Les paramètres estimés par régression doivent être encadrés par les concentrations utilisées dans l’essai; l’extrapolation des paramètres au-delà de la concentration d’essai maximale ne constitue pas une pratique acceptable (EC, 2005b).

4.8.2.2 Interpolation linéaire à l’aide du programme ICPIN

Si on ne réussit pas à obtenir une valeur acceptable de la CIp de la reproduction (c.-à-d. si les hypothèses de normalité et d’homoscédasticité ne peuvent être satisfaites) à l’aide des analyses de régression des valeurs des paramètres (v. 4.8.2.1), on devrait appliquer la technique de l’interpolation linéaire à l’aide du programme informatique ICPIN. Ce programme public (Norberg-King, 1993; USEPA, 1995, 2002) peut être obtenu auprès de l’USEPA et fait partie de la plupart des progiciels utilisés en écotoxicologie, y compris TOXSTAT (1996). L’USEPA fournit également un mode d’emploi clair qui facilite l’utilisation du programme (Norberg-King, 1993)Notes de bas de page74. (Signalons que le programme ICPIN était autrefois connu sous le nom de BOOTSTRP.)

Figure 7. Logigramme du processus général d’analyse statistique et de sélection du modèle le plus approprié pour des données toxicologiques quantitatives (adaptation du logigramme présenté dans Stephenson et coll., 2000b)
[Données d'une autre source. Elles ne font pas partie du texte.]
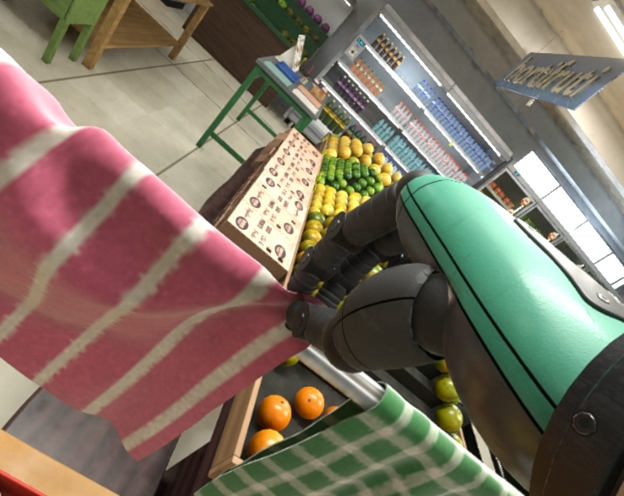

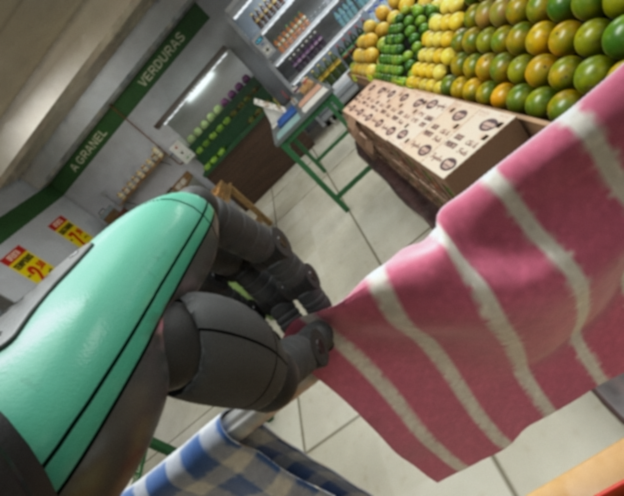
Figure 7. Logigramme du processus général d’analyse statistique et de sélection du modèle le plus approprié pour des données toxicologiques quantitatives (adaptation du logigramme présenté dans Stephenson et coll., 2000b)

Description

Processus général d'analyse statistique et de choix du modèle le plus approprié pour des données quantitatives sur la toxicité

Cette figure illustre un arbre décisionnel conçu pour aider le lecteur à choisir le bon modèle statistique pour analyser ses données. L'arbre invite le lecteur à choisir les modèles possibles en examinant une représentation graphique des données. Ces modèles sont ensuite adaptés aux données et évalués pour vérifier les hypothèses de normalité et d'homoscédasticité. Si ces deux hypothèses sont confirmées, on demande au lecteur d'évaluer les valeurs aberrantes. S'il n'y a pas de valeurs aberrantes, le modèle ayant la valeur moyenne quadratique de l'erreur résiduelle la plus petite est le modèle plus adéquat. S'il y a des valeurs aberrantes, il faut répéter l'analyse en les supprimant, puis prendre une décision concernant leur ajout à l'analyse finale.
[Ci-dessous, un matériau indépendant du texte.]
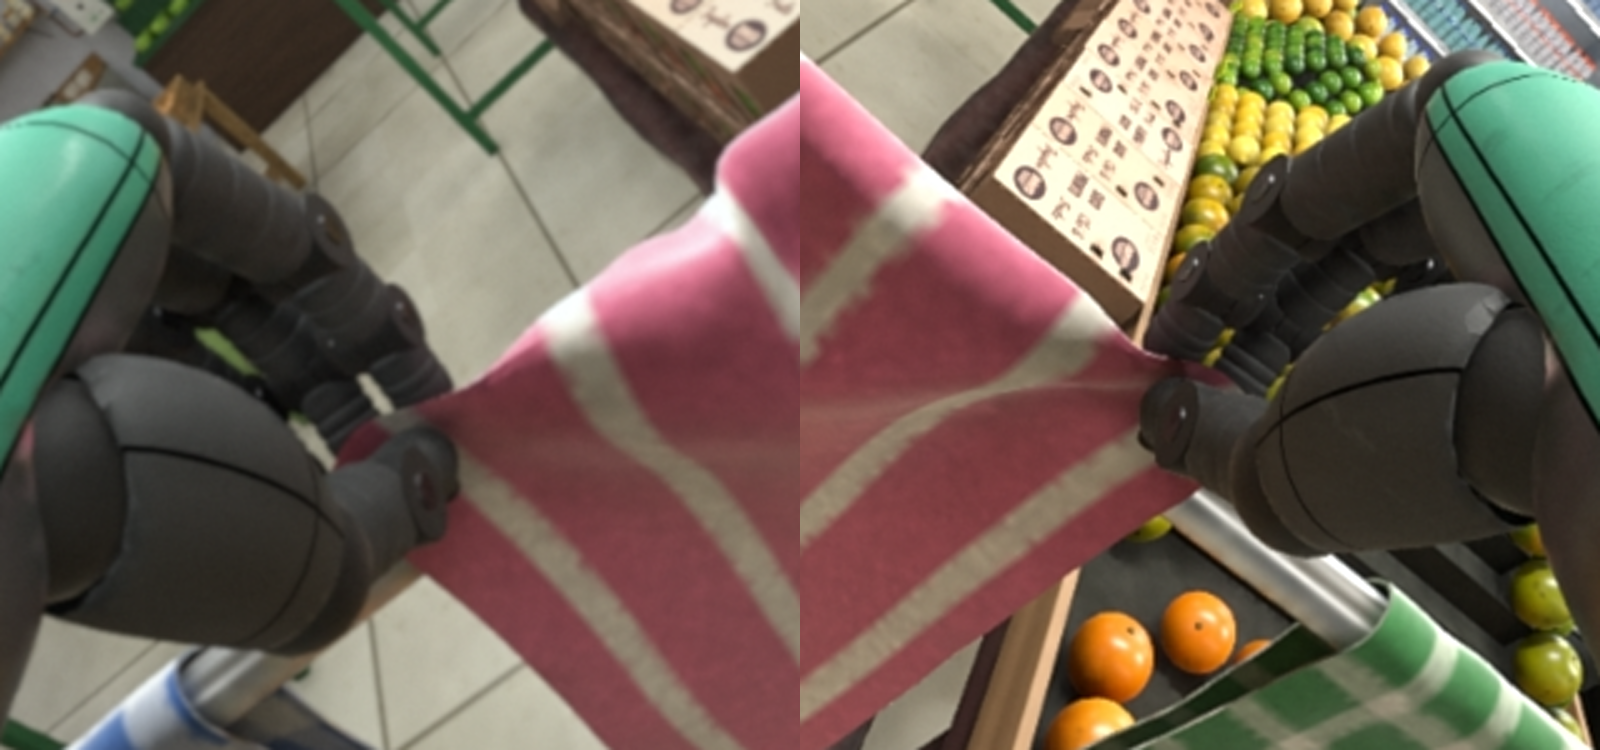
S'il est établi que les données ne s'inscrivent pas dans une distribution normale, le lecteur peut alors décider d'utiliser un autre modèle, d'utiliser l'interpolation linéaire ou de consulter un statisticien.

Dans le cas où les données sont hétéroscédastiques, le lecteur doit alors examiner les variances résiduelles pour voir s'il existe un changement dans la variance dans l'ensemble des concentrations. S'il y a un changement dans la variance et que l'écart-type de la concentration inhibitrice (pour un pourcentage d'effet donné, p) est réduit de plus de 10 % lorsqu'une régression pondérée est appliquée, l'hypothèse de l'homoscédasticité doit être réévaluée en utilisant cette régression pondérée. S'il n'y a pas de changement dans la variance dans l'ensemble des concentrations ou si une régression pondérée ne réduit pas l'écart-type de la concentration inhibitrice (pour un pourcentage d'effet donné, p) de plus de 10 %, l'interpolation linéaire doit alors être utilisée ou un statisticien doit être consulté.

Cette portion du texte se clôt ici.